Yeni doğan bebeğin doğumu takiben hastaneden taburcu olmasına kadar oluşan teminat dışı kalan haller dışındaki sağlık giderleri bu teminattan karşılanmaktadır.
Doğum giderleri, sadece Türkiye Cumhuriyeti ülke hudutları içerisinde geçerlidir.
Check-Up ve Genel Kontrol giderleri ödenir mi?
Tüm poliçelerde herhangi bir rahatsızlık olmadan yapılan genel kontrol ve check-up giderleri kapsam dışıdır.
Menopoz rahatsızlığına ilişkin giderler ödenir mi?
Menopoz ve menopoz rahatsızlığına ilişkin giderleriniz poliçe kapsamı dahilindedir. Poliçenizi menopoz tetkikleri ( mammografi, smear, kemik yoğunluğu ölçümü, vb.). hormonal ilaçlar ( premarin, estraderm tts vb.) ve kemik erimesine ilişkin tedaviler sırasında rahatlıkla kullanabilirsiniz.
Yurtdışı seyahat sağlık poliçesinin neleri kapsamaktadır?

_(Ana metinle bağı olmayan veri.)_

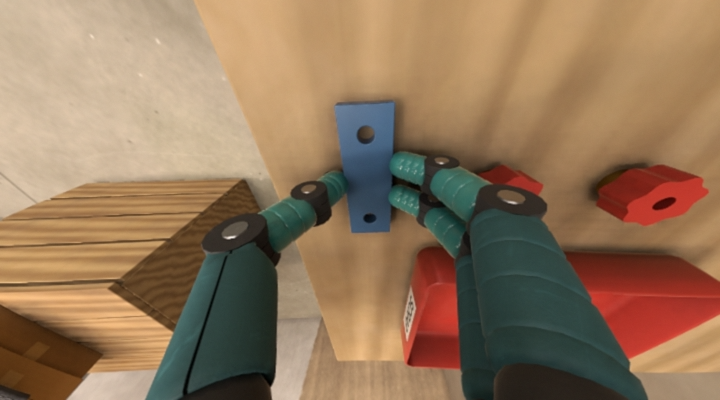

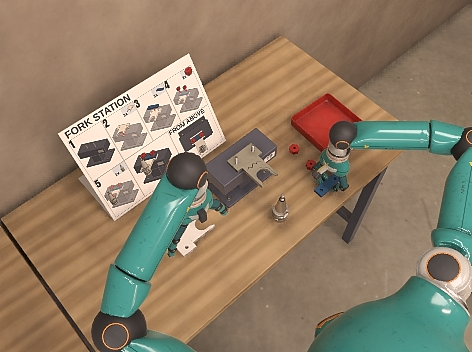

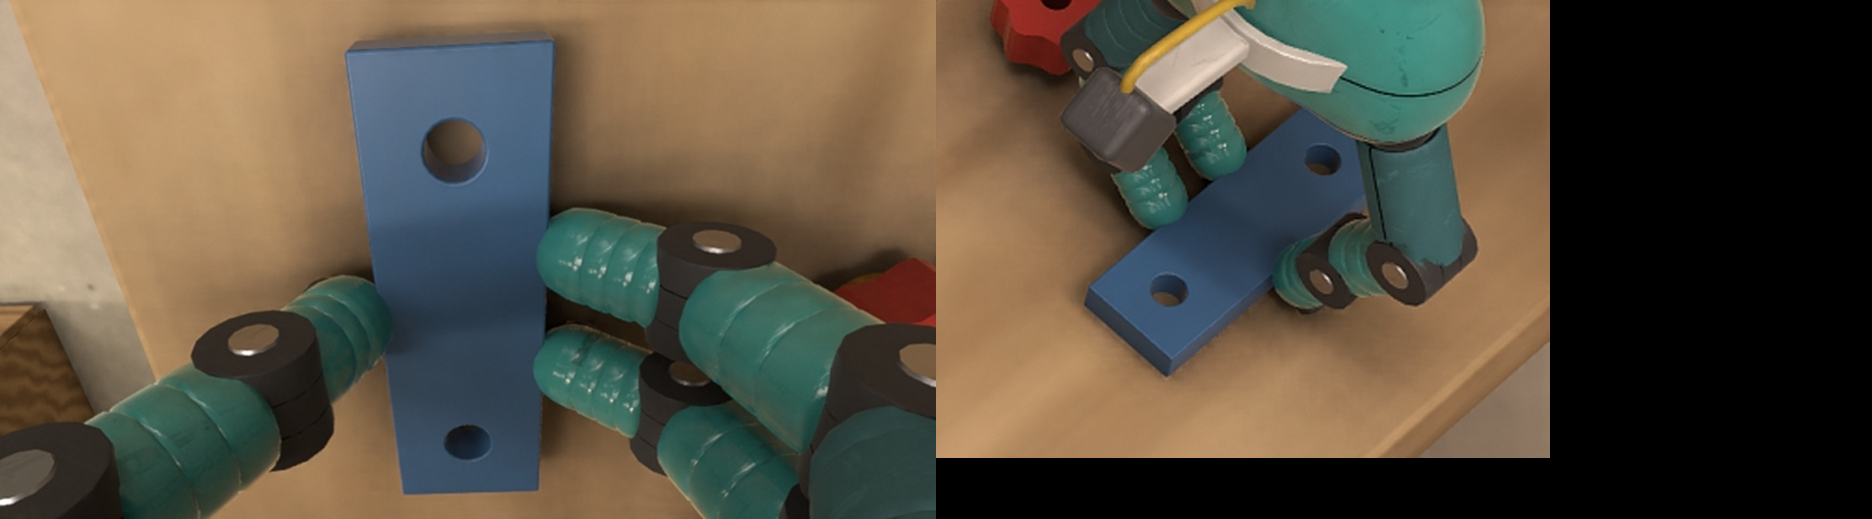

Seyahat sağlık sigortası ulaşım yollarından herhangi birisini kullanarak yurt içinde, yurt dışına veya yurt dışından ülkemize seyahat edenleri, seyahatleri esnasında karşılaşabilecekleri ani ortaya çıkan sağlık risklerine karşı koruyan bir özel sigorta türüdür.
Sigortacı, seyahat sırasında poliçenin geçerlilik tarihleri arasında meydana gelen bir kaza veya önceden mevcut bir duruma bağlı olmayan hastalık hali sonucunda, planlanan seyahat süresi dışında meydana gelmemesi kaydıyla, Sigortalı' ya, poliçede belirtilen teminatları sağlar.
Seyahat sağlık poliçesine yaş aralığı nedir?
Seyahat sigortası her yaş grubu kişiler için alınabilir. Ancak 70 yaş ve üstü kişiler için sadece kaza sonucu oluşan sağlık giderleri ve tıbbi nakiller karşılanır. Acil olsa da Hastalık sonucu oluşabilecek sağlık giderleri 70 yaş ve üstü için kapsam dışındadır.